Just as we strengthen our alliances, we must build principled, constructive, clear-eyed relations with our former adversaries Russia and China. We must be mindful of threats to peace while also maximizing chances that both Russia and China move toward greater internal openness, stability and prosperity, seizing on the desire of both countries to participate in the global economy and global institutions, insisting that both accept the obligations as well as the benefits of integration.
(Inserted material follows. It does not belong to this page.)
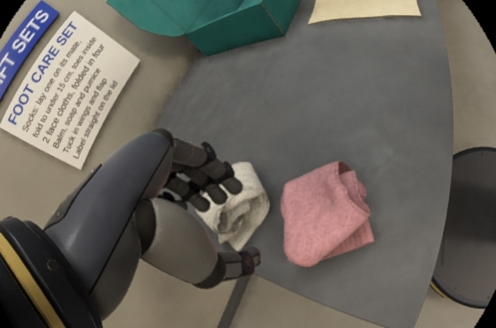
With Russia, that means continuing our work to reduce the nuclear danger, to assure strategic stability, and to define its future role in Europe, while supporting the emergence of democratic institutions and the rule of law. With China, that means continuing to press for adherence to nonproliferation standards and peaceful dialogue with Taiwan, while holding Chinese leaders to the conditions of entry into the WTO, which offer the best hope of internal reform.
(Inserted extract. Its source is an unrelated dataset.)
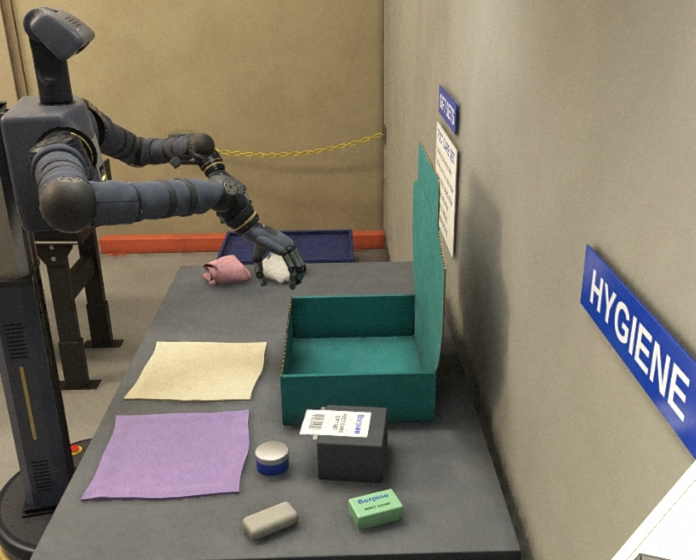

To protect the peace and promote security, we must work to resolve conflicts before they escalate and harm vital U.S. interests. In the 1990s, the United States has been actively engaged in seeking peace in the Middle East, in the Balkans, between Greece and Turkey, between India and Pakistan, in Northern Ireland, between Peru and Ecuador, and Eritrea and Ethiopia. These efforts, undertaken in partnership with friends and allies, help to avert wider conflicts that might endanger global stability, ease humanitarian catastrophes, while adding moral authority to America’s might in the world. American overwhelming power and influence is far less likely to breed resentment if it is used to advance the cause of peace.
We also must identify and address new national security challenges, accentuated by new technology and open borders. We have identified a new security agenda that addresses contemporary threats such as the proliferation of nuclear, chemical and biological weapons, terrorism, and international crime. New efforts must continue to build on initiatives such as the extension of the Nonproliferation Treaty, the containment of nations seeking to acquire and use weapons of mass destruction, increased antiterrorism cooperation, stepped up efforts to combat trafficking in drugs, arms, and human- beings, and our first-ever national strategy for cybersecurity. Our new security agenda recognizes that in a global age, threats to America do not simply come from determined enemies and deadly weapons. Our efforts to curb global warming through the Kyoto protocol are vital to protect America from a future of rising sea levels and economic disruption. Our leadership in the international fight against infectious diseases, especially HIV/AIDS, is critical to defeat a threat that kills massively, crosses frontiers and destabilizes whole regions.